Completion of ETS1535C prepares students for entry-level and advanced technical roles in Florida's manufacturing, utilities, and process industries. Relevant career pathways include:

• Instrumentation and Control Technician – Install, calibrate, and maintain process instruments and control systems in industrial facilities.
• PLC / Automation Technician – Program and maintain PLCs, HMIs, and automated machinery on production floors.
• Process Control Operator – Monitor and adjust automated systems in chemical, water/wastewater, food & beverage, or energy facilities.
• SCADA Technician – Support supervisory control and data acquisition systems for utilities and infrastructure.
• Maintenance Electrician (Industrial) – Perform electrical troubleshooting and preventive maintenance on automated systems.
• Manufacturing Engineering Technician – Assist engineers in designing, testing, and optimizing automated production processes.
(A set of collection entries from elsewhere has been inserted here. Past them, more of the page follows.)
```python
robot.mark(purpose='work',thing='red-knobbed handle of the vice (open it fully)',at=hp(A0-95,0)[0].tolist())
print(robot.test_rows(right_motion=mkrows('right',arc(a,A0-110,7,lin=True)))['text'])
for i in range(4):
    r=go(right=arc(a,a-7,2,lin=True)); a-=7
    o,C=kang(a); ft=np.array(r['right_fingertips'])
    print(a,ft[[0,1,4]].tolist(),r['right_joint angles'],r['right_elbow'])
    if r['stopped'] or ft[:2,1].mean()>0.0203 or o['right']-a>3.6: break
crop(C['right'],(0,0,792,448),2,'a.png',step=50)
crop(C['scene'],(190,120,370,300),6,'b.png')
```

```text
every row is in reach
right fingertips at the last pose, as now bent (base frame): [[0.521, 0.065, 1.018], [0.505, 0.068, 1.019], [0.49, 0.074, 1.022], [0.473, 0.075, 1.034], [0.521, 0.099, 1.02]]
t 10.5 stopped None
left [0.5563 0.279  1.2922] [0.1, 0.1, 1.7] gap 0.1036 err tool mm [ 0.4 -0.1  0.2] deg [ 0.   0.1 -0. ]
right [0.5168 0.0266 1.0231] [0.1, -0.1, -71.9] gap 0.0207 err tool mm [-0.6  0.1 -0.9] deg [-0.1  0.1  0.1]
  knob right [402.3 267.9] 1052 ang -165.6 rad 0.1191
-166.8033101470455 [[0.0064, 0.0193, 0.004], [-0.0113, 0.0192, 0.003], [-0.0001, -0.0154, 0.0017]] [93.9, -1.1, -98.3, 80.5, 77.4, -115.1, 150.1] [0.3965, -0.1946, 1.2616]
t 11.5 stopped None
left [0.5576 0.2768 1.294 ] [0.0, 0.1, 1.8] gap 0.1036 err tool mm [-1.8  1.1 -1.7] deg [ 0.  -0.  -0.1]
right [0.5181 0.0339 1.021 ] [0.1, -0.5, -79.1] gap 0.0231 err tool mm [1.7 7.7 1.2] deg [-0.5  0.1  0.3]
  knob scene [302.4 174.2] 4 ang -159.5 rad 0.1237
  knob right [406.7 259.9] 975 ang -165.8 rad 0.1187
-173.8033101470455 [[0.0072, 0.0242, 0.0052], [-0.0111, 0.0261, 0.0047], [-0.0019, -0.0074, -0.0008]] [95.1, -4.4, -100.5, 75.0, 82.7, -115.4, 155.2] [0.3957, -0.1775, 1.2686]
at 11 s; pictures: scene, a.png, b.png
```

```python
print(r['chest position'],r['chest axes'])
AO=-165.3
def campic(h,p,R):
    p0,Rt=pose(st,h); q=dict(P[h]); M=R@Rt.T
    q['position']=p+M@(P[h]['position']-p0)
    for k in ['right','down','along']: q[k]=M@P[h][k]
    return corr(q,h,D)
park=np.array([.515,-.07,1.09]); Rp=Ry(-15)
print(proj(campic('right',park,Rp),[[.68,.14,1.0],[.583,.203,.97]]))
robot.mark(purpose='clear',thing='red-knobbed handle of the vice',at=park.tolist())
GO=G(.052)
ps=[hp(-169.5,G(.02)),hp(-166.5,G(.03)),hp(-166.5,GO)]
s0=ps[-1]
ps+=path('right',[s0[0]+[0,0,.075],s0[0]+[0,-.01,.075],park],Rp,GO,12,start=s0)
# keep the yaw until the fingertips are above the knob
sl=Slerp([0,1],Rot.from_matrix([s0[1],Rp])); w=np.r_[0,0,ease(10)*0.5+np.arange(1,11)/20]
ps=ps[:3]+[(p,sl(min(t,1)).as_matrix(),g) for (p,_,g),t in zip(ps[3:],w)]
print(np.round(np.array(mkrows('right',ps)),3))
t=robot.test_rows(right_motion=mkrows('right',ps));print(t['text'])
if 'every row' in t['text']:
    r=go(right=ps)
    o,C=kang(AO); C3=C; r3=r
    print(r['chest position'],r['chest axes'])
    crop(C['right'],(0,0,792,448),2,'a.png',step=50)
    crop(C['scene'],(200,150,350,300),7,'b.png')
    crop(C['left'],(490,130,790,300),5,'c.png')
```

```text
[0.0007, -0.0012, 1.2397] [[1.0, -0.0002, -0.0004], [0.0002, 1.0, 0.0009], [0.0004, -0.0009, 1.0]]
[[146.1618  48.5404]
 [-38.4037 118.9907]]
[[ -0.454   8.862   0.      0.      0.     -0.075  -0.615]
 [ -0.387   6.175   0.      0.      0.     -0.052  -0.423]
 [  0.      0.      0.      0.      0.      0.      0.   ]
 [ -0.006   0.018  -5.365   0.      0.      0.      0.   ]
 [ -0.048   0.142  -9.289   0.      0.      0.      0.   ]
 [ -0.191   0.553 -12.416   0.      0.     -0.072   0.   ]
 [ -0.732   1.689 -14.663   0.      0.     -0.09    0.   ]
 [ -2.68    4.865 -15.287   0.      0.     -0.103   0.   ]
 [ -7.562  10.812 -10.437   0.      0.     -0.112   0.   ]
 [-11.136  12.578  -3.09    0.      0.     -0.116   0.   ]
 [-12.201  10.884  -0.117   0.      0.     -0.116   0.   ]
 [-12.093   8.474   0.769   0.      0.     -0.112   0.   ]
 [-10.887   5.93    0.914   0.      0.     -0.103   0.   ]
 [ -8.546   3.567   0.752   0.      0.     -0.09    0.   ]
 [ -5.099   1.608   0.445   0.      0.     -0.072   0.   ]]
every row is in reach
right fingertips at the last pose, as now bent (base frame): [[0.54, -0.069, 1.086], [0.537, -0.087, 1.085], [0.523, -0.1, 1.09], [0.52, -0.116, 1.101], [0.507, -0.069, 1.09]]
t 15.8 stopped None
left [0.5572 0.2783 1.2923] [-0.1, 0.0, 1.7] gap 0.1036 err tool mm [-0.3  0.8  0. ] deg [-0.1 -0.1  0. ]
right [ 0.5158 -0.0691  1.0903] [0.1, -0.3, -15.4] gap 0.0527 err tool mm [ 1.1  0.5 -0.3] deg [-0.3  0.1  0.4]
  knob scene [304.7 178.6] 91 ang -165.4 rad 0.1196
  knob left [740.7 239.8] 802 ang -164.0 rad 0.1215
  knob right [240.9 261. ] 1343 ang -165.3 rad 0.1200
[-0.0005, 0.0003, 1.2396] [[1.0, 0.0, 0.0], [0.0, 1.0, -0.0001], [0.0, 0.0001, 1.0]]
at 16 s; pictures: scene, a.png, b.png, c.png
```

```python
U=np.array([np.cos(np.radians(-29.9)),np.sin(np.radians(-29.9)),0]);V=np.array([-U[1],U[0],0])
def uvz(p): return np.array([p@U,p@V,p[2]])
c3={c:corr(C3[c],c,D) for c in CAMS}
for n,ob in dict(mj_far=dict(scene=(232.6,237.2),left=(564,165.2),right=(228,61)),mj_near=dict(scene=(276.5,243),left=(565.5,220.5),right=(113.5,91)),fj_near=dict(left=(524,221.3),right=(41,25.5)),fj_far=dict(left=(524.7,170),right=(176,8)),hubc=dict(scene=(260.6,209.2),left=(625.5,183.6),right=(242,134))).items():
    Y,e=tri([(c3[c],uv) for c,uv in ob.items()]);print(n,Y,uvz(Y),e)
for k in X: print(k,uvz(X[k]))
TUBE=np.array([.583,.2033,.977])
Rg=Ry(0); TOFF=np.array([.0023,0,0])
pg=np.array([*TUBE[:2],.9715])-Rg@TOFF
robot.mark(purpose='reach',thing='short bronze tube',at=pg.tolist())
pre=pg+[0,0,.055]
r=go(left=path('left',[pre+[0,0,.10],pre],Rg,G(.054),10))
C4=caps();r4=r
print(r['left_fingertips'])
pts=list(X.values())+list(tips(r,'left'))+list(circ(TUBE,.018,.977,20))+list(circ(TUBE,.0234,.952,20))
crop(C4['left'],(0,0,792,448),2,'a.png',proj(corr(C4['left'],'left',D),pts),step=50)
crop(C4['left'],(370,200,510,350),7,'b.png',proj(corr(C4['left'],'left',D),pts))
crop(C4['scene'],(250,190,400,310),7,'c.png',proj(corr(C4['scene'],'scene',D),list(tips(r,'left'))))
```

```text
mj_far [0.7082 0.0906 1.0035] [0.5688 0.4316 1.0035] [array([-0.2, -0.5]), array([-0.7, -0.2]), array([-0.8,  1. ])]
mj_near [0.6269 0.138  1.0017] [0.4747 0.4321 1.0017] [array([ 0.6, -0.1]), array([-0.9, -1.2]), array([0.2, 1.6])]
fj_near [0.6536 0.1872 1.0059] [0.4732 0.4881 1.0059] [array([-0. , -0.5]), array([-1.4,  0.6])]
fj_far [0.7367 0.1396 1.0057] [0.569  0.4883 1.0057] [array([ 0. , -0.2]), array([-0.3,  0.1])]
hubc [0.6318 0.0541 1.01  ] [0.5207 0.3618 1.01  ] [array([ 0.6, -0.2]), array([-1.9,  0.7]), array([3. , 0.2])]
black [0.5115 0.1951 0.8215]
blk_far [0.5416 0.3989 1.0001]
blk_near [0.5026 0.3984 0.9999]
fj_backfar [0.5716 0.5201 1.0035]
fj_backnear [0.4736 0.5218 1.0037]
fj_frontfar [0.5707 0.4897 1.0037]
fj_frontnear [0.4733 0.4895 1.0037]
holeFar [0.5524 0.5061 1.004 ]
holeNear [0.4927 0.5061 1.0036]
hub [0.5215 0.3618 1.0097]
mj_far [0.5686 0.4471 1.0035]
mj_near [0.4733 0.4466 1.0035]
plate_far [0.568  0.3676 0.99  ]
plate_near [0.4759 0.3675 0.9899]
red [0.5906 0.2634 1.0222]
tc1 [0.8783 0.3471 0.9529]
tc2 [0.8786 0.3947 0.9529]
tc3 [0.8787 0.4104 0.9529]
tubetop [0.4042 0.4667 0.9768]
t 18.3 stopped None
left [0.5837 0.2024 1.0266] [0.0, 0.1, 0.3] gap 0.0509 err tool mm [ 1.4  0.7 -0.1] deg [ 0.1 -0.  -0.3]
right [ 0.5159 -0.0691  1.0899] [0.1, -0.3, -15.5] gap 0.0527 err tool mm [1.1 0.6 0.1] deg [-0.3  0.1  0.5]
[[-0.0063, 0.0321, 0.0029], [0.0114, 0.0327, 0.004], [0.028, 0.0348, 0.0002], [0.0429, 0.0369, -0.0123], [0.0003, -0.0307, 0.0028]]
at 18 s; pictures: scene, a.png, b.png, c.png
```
This course also supports progression into advanced programs in electrical engineering technology, mechatronics, and industrial management at Florida colleges and universities.

Special Information

Certification Preparation: The content of this course aligns with industry-recognized certification pathways, including:

• ISA Certified Control Systems Technician (CCST) – Level I: Covers process measurement, control loop theory, and instrumentation fundamentals addressed in this course.
• Rockwell Automation (Allen-Bradley) PLC Programming Certifications: Laboratory exercises using RSLogix/Studio 5000 support preparation for vendor-specific credentials.
• OSHA 10-Hour General Industry: Safety content including lockout/tagout and electrical safety aligns with OSHA 10 competencies; some programs incorporate OSHA 10 card completion.

Lab Component: As a "C" (combined lecture/lab) course, a significant portion of instructional time is devoted to hands-on laboratory work. Students should expect to work directly with live process control trainers, PLC hardware, and instrumentation equipment. Appropriate closed-toe shoes and adherence to laboratory safety policies are required.

Industry Alignment: Course content is aligned with the Florida Department of Education's Advanced Manufacturing and Engineering Technology program frameworks and supports stackable credentials leading to Associate in Science (A.S.) degrees in Electronics Engineering Technology or Industrial Management Technology at participating Florida colleges.